The unbundling and listing of Hulamin and the introduction of BEE equity participation in Tongaat Hulett and Hulamin, necessitated changes to the composition of the Tongaat Hulett board, as detailed in the corporate governance report. The composition of the Board, at 31 December 2007, is as follows: C M L Savage (Chairman), P H Staude (CEO), P M Baum, E le R Bradley, B G Dunlop, J John, J B Magwaza, M Mia, M H Munro, T H Nyasulu, C B Sibisi, R H J Stevens and J G Williams.

Directors retiring by rotation at the annual general meeting in accordance with article 61 of the articles of association are Messrs P M Baum, J B Magwaza and R H J Stevens. Mrs J John and Messrs C B Sibisi and J G Williams were appointed during the course of the last financial year and are required to retire and be re-elected at the annual general meeting in accordance with article 59 of the articles of association. These directors are all eligible and offer themselves for re-election. Details of each of these retiring directors are set out here.

DIRECTORS’ SHAREHOLDINGS

At 31 December 2007, the present directors of the company beneficially held a total of 276 484 ordinary shares equivalent to 0,27 percent in the company (2006 - 1 077 970 shares equivalent to one percent and which included directors who resigned from the Board following the corporate restructuring transactions and the change in the composition of the Board in 2007). They also held, in a non-beneficial capacity, a total of 24 647 ordinary shares equivalent to 0,02 percent in the company (2006 – 508 310 shares equivalent to 0,5 percent). Details of the directors' shareholdings and interests in the share incentive schemes are provided in notes 32 and 33. There has been no change in these holdings between 31 December 2007 and 21 February 2008.

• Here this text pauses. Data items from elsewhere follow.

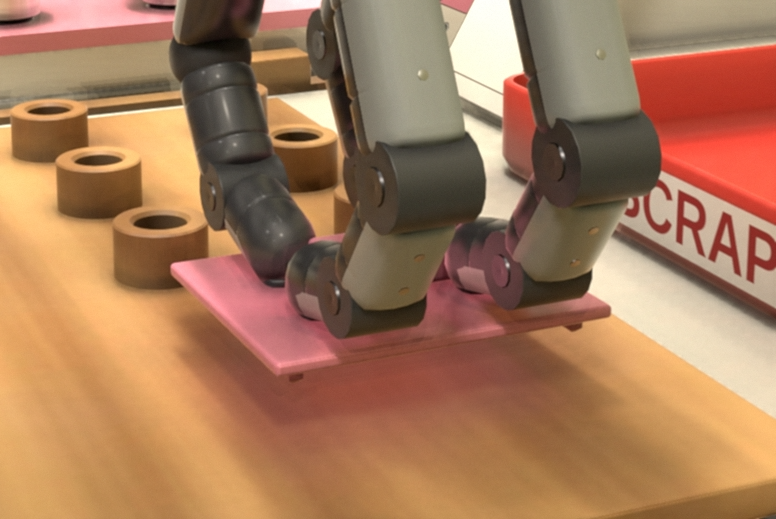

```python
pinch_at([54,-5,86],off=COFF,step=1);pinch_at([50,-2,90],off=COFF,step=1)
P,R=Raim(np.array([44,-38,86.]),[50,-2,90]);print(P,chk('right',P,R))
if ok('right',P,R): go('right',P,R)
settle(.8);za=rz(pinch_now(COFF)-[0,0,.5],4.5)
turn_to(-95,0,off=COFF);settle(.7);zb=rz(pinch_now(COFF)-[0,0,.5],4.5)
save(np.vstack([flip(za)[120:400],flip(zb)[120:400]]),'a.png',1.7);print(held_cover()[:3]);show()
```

AUDIT AND COMPLIANCE COMMITTEE

The Corporate Laws Amendment Act No 24 of 2006 (the Act) came into effect on 14 December 2007. The Tongaat Hulett Audit and Compliance Committee has considered the provisions of the Act and has taken the necessary steps to ensure compliance. The committee confirms that during 2007 it carried out its functions responsibly and in accordance with its terms of reference as detailed in the Corporate Governance section of the Annual Report. In addition, the committee is satisfied that the designated auditors of the company are independent of the company.

POST BALANCE SHEET EVENTS

There were no material events between the balance sheet date and the date of this report.